Raising North Dakota: Vulnerable kids in a pandemic

Good Day Dakota

Kali Weinand’s 1-year-old son Oliver has a rare metabolic disorder that affects how his body processes protein.

So in order to protect him from covid-19, she homeschools her daughter Lily, who also has autism and ADHA, and keeps her two other sons, Jeremiah and Elliot, home as well.

“Definitely a lot more to get in all that she needs in, plus everything else I have to do. So it’s definitely been stressful,” shares Kali Weinand, Hazen mom.

With her husband working, Kalie relies on respite care to help, but finding respite workers is not easy, especially in rural North Dakota and during a pandemic.

“We actually ended up using my mom who works full-time so it’s not super convenient,” says Weinand.

Katynka Morrissette is a Bismarck mom of three who can relate.
All three of her kids, Joey, Medrick and Eleanor have a rare condition that changes the way their bodies use and store glycogen.
With all of the care required with the disease, respite is vital.

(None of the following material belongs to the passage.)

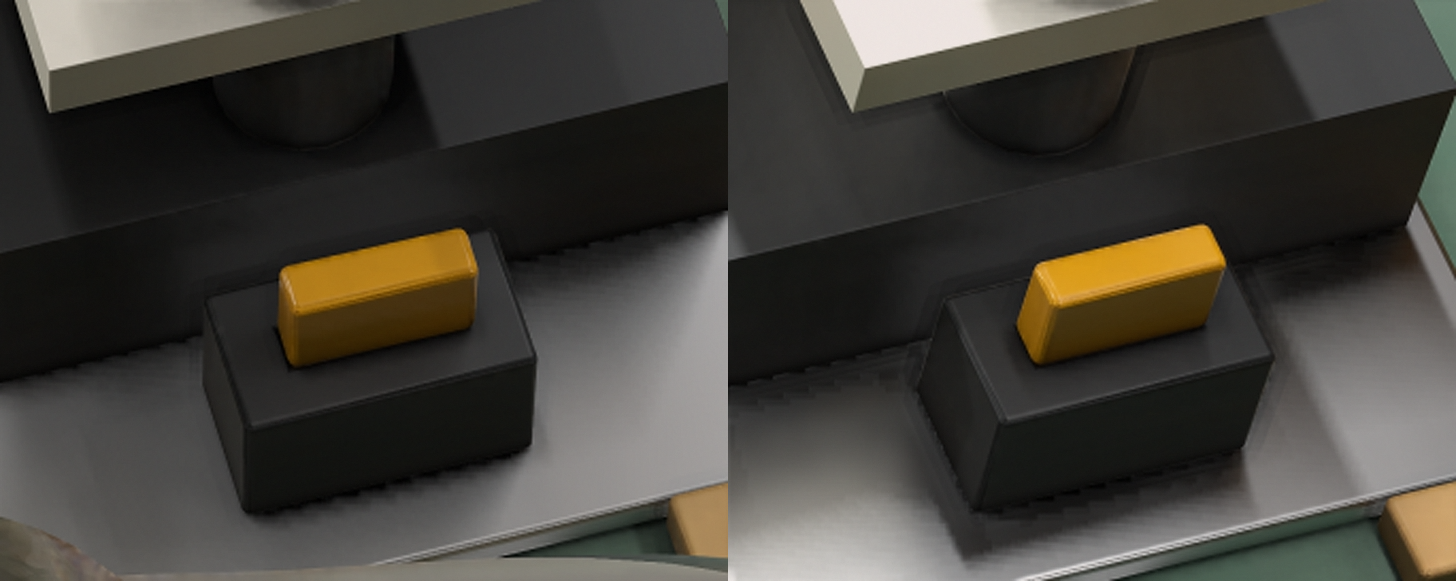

“It’s helpful to have respite during those times because we have three of them and still have somebody on hand to run a feeding pump, fluids,” Katynka Morrissette, Bismarck mom explains.

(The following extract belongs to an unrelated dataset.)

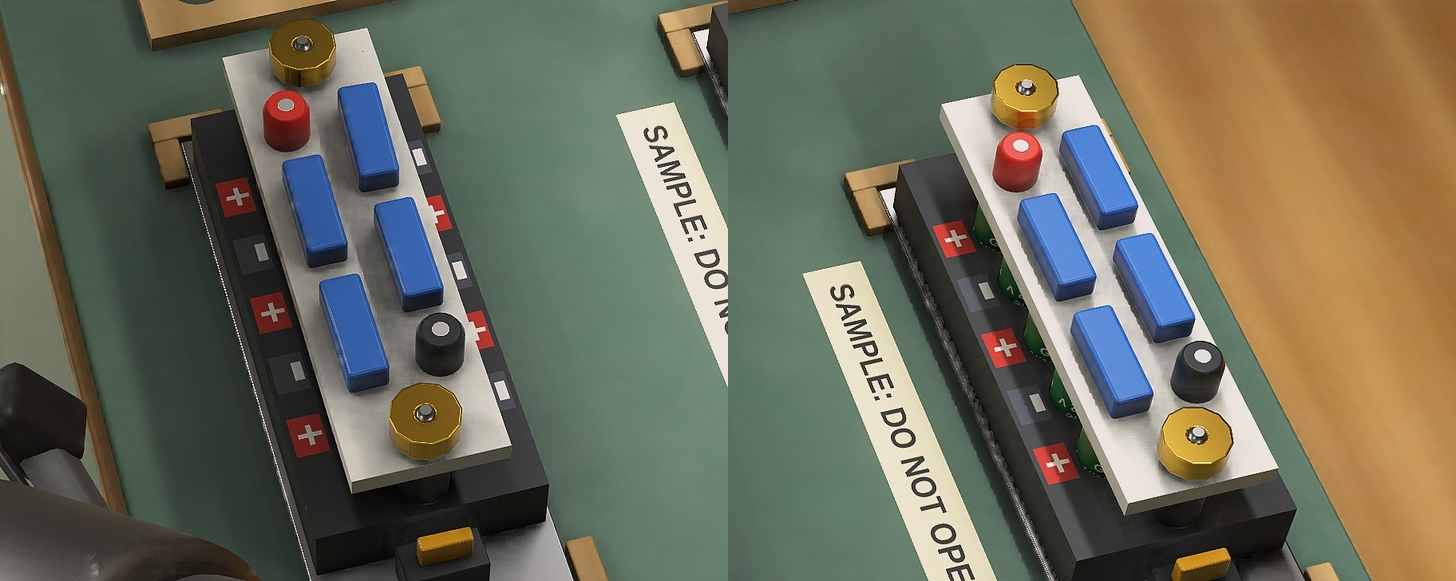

But even with respite, the pandemic has complicated even everyday appointments and therapies.

“You can’t have two people in an appointment anymore and so it was like her sitting in the car with one kid while I ran the first kid into their appointment and swapped out,” says Morrissette.

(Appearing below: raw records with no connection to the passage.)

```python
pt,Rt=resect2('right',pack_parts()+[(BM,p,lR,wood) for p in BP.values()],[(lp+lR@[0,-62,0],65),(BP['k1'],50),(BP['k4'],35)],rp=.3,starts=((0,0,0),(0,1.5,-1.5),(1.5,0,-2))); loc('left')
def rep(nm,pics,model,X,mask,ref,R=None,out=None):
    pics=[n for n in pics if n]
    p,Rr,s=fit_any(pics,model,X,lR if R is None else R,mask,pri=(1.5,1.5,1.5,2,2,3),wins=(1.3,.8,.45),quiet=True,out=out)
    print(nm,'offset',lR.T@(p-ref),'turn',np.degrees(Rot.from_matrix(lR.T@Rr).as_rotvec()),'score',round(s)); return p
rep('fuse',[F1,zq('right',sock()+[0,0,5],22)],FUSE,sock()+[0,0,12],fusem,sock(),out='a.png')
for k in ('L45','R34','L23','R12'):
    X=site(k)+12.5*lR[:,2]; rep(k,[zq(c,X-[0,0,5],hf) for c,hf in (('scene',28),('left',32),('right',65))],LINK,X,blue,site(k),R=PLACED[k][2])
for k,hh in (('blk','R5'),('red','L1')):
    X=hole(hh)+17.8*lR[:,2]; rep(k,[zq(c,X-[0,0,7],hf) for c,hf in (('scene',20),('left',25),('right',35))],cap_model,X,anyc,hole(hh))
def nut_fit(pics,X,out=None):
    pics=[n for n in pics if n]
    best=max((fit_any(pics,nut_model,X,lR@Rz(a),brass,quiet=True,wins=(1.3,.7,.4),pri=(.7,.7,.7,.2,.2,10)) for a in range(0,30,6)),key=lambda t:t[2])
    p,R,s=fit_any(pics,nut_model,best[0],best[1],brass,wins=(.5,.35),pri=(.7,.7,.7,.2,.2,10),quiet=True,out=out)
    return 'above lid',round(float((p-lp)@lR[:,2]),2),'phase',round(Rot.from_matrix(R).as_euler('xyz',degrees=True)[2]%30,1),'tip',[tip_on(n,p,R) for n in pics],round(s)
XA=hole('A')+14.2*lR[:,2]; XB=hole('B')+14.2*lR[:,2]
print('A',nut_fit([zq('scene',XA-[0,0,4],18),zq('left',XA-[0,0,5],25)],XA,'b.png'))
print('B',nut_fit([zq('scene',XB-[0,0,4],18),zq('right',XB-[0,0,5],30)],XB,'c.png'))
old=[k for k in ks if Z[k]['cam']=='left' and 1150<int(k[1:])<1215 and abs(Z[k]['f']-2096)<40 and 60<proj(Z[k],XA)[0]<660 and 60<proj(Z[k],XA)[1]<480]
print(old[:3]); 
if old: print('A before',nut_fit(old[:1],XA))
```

Both families worry about illness often, but just like the rest of the world, staying home 24/7 is not an option.

Weinand explains, “We can’t just stay home because my vulnerable child needs these medical services and appointments in order to thrive.”

“There were times we had to take very calculated risks and a lot of tears, I cried and cried and cried because we had to go to cleveland in September,” says Morrissette. “And three kids on a plane going to appointments for an entire week, that was nerve wracking.”

And with the need to take those calculated risks, both families were very concerned when the number of available hospital beds was shrinking.

“Kids get sick, even common stomach flu could be deadly to him and it definitely worries me because if he needs a hospital stay even unrelated to covid, it’s like ‘is it going to be available,'” Weinand asks.

And even after taking all possible precautions, Katynka’s family fell ill to covid.
All three of her children were in the hospital at one point in time.

Morrissette, “Just knowing that we did everything we can and if we got covid at that point with how restricted we were then I felt confident knowing that I didn’t intentionally put other people at risk. Watching people go live their normal lives made me remember how privilaged people are to have healthy kids.”

Kali and Katynka both say it boils down to one thing.

“Just show some compassion,” says Weinand. “I’ve heard before ‘you shouldn’t even be going to Target if your kids are vulnerable.’ But we have four little kids, we need a lot of stuff. I have to go out to the store, it’s not possible for me to just stay home and never leave.”

Morrissette suggests, “Be kind to each other because when you say the vulnerable can stay home … at some point, our kid’s mental health also matters.”

Many families have faced a shortage of alcohol swabs, medical gloves, tubing for medical machines and even glucose monitoring strips.

Fortunately, as Katynka shared, much of the special needs community has come together to help one another out whenever possible.

Reporting for KX News in Bismarck, I’m Alysia Huck.